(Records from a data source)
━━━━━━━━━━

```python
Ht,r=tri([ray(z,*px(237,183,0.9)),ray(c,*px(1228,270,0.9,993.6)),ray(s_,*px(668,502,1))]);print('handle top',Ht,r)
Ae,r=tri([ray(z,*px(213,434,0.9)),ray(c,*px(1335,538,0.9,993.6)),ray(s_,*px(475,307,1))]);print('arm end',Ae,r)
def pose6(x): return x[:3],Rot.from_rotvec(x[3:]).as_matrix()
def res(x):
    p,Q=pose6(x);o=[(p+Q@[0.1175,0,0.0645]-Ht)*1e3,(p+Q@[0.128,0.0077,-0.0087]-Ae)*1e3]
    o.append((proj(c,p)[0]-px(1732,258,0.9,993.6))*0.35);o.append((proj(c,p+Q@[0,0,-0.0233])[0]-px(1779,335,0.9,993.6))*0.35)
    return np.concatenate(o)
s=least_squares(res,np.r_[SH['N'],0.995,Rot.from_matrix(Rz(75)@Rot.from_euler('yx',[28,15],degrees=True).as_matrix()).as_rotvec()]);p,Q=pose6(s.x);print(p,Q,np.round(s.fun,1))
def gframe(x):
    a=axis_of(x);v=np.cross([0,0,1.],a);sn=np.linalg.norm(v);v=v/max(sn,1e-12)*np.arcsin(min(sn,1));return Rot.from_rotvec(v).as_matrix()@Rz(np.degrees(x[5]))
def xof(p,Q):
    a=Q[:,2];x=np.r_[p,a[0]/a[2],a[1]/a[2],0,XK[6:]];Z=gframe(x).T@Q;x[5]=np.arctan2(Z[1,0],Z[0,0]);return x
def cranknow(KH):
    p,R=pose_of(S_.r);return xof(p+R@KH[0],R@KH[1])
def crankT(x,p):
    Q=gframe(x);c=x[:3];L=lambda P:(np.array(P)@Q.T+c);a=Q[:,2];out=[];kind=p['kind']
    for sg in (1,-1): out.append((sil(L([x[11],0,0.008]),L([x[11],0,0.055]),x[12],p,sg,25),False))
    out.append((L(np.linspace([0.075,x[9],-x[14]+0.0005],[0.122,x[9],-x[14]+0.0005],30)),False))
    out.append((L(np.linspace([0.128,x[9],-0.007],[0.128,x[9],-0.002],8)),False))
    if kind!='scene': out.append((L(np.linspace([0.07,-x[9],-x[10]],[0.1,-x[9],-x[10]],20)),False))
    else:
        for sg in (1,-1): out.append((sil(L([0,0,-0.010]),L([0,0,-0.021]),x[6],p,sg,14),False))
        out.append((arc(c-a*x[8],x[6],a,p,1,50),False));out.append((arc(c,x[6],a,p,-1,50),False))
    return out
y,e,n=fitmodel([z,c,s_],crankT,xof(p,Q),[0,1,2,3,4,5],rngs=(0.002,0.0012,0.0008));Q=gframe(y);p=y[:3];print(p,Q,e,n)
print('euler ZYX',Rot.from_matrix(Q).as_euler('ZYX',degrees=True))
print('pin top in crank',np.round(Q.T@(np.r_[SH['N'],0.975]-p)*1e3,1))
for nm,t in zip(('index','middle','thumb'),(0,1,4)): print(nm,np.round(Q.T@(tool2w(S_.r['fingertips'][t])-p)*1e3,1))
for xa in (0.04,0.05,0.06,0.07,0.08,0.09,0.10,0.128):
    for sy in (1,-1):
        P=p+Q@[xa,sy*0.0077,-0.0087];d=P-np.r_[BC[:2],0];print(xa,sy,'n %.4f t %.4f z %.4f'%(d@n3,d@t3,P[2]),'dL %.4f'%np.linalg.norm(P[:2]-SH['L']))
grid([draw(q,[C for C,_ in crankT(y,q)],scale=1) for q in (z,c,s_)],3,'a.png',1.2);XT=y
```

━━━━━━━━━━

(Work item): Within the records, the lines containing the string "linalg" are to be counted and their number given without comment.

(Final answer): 2